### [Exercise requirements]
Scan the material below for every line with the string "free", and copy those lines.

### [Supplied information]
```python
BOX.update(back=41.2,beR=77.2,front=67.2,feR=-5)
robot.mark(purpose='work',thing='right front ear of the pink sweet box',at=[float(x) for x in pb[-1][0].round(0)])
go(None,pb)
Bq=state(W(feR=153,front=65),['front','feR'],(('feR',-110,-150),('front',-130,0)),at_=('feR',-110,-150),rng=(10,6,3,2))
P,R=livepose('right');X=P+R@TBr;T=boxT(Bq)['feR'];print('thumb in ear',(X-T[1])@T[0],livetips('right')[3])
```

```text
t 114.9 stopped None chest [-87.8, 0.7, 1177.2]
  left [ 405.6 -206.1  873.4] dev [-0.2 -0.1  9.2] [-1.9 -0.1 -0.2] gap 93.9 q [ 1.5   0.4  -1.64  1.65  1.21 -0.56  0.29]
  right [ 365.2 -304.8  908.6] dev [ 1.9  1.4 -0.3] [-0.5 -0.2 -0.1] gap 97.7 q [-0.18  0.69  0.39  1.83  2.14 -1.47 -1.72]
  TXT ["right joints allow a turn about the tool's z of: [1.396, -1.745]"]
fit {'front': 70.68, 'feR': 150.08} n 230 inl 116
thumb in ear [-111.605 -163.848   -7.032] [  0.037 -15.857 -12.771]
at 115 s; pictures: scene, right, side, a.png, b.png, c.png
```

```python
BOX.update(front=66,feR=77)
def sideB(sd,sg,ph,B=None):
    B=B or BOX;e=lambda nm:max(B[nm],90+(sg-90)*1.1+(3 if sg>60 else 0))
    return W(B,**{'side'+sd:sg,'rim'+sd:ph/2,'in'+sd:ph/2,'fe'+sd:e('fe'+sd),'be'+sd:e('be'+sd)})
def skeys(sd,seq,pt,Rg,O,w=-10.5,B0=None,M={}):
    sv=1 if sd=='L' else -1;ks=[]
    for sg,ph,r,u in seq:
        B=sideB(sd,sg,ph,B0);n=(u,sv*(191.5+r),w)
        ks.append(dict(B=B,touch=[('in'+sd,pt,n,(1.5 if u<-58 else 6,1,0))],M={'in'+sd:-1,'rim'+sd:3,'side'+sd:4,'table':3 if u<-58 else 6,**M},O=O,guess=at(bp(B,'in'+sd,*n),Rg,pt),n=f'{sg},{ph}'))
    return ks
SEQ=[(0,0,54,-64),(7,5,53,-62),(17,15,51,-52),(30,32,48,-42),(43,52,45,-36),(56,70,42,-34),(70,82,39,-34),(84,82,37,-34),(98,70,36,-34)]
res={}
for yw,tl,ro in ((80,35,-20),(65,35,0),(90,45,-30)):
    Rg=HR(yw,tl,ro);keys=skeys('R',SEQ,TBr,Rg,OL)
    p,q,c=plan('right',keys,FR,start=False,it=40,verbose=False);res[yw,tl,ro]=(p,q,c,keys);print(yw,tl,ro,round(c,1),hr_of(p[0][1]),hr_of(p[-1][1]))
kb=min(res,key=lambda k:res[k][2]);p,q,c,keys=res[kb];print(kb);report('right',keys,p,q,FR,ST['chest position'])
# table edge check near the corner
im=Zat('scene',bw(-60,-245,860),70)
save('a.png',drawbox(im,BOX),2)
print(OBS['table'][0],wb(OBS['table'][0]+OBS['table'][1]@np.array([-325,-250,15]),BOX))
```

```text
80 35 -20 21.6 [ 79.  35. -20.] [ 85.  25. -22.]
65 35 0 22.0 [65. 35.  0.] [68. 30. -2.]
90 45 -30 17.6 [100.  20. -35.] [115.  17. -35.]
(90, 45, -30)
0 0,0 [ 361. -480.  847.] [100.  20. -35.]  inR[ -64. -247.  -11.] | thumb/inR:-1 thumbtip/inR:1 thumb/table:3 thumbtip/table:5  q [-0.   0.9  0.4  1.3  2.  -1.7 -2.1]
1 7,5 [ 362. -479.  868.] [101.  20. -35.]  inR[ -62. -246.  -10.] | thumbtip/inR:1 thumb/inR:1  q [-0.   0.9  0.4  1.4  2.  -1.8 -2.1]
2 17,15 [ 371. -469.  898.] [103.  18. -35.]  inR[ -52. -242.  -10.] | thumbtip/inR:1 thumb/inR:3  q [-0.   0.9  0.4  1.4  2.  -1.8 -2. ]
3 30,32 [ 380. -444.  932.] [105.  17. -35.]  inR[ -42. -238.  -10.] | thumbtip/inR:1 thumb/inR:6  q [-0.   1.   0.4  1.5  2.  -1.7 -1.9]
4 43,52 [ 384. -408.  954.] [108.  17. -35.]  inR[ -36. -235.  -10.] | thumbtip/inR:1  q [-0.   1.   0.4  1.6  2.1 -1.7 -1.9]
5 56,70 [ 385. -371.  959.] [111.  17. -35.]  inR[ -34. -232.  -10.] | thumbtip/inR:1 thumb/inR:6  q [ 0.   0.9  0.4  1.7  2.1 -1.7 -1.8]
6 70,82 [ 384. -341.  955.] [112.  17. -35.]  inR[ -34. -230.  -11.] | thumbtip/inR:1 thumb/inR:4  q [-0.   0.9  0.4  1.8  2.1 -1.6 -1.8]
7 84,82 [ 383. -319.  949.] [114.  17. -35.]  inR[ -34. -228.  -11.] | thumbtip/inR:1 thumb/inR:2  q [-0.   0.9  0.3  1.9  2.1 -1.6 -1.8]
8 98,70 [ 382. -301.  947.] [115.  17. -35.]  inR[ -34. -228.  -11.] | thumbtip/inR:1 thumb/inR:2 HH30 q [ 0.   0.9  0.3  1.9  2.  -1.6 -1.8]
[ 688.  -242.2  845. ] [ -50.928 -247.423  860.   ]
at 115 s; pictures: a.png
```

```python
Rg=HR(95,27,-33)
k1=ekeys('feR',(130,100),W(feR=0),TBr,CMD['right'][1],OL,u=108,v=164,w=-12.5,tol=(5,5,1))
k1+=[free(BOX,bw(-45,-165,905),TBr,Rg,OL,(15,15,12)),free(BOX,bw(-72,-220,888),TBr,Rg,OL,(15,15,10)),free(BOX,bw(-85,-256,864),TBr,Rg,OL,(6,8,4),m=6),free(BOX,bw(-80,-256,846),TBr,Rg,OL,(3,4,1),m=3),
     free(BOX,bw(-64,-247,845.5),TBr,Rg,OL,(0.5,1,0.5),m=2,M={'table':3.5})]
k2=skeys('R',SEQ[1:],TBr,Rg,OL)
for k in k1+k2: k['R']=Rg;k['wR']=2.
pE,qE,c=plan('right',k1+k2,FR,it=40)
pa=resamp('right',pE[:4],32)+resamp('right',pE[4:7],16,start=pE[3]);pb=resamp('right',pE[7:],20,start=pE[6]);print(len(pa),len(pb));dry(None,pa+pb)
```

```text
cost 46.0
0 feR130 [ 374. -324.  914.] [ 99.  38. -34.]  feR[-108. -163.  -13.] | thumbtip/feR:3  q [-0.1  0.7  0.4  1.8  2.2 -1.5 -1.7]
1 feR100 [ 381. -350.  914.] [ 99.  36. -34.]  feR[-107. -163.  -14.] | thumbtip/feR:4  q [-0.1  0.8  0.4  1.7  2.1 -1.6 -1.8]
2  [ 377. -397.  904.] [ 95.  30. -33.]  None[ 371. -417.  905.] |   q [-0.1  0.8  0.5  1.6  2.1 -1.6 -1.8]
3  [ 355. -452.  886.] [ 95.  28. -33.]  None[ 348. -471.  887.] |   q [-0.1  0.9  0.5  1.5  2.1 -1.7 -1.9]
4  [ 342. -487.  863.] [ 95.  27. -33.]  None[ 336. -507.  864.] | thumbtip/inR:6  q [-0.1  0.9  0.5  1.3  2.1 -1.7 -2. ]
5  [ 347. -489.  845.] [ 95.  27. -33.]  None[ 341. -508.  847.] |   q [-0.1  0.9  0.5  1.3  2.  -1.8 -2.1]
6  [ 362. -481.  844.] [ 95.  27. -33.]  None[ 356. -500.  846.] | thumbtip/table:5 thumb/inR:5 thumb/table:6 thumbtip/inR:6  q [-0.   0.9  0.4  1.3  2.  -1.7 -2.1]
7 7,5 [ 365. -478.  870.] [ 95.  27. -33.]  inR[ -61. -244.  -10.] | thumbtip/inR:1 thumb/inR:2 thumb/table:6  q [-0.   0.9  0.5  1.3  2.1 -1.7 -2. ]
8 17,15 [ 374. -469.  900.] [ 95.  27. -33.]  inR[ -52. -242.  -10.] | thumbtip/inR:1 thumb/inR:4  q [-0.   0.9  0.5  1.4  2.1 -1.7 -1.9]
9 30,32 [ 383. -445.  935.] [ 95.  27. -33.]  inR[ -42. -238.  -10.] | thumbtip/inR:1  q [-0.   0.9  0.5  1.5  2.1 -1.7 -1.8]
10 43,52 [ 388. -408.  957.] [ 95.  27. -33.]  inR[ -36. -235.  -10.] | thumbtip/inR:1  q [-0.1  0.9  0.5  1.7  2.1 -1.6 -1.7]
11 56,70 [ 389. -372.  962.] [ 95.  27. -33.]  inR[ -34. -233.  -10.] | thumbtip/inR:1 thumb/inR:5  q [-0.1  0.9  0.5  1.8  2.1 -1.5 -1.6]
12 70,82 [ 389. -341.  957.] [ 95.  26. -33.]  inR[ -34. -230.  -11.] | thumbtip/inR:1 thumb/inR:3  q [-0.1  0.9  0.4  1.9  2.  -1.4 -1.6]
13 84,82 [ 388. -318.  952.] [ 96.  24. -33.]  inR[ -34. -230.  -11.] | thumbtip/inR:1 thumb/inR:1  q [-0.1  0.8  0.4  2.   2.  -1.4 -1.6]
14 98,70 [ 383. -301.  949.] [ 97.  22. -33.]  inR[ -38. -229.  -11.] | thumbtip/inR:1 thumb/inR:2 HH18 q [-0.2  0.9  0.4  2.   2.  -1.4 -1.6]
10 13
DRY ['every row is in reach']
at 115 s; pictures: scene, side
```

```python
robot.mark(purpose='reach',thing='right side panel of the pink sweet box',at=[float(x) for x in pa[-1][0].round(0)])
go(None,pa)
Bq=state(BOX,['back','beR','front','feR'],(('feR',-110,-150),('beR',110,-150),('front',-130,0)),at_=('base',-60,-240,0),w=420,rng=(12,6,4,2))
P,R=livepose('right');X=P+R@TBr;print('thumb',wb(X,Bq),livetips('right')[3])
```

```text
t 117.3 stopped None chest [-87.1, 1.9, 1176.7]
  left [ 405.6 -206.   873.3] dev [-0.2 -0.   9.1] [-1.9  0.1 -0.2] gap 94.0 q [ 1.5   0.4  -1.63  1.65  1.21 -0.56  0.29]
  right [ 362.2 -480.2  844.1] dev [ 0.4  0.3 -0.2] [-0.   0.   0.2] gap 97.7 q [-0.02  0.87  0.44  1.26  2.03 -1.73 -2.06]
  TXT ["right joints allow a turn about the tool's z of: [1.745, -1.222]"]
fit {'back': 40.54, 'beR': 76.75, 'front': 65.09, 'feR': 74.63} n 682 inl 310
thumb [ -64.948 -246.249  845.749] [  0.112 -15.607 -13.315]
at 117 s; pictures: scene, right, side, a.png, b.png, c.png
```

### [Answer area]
k1+=[free(BOX,bw(-45,-165,905),TBr,Rg,OL,(15,15,12)),free(BOX,bw(-72,-220,888),TBr,Rg,OL,(15,15,10)),free(BOX,bw(-85,-256,864),TBr,Rg,OL,(6,8,4),m=6),free(BOX,bw(-80,-256,846),TBr,Rg,OL,(3,4,1),m=3),
     free(BOX,bw(-64,-247,845.5),TBr,Rg,OL,(0.5,1,0.5),m=2,M={'table':3.5})]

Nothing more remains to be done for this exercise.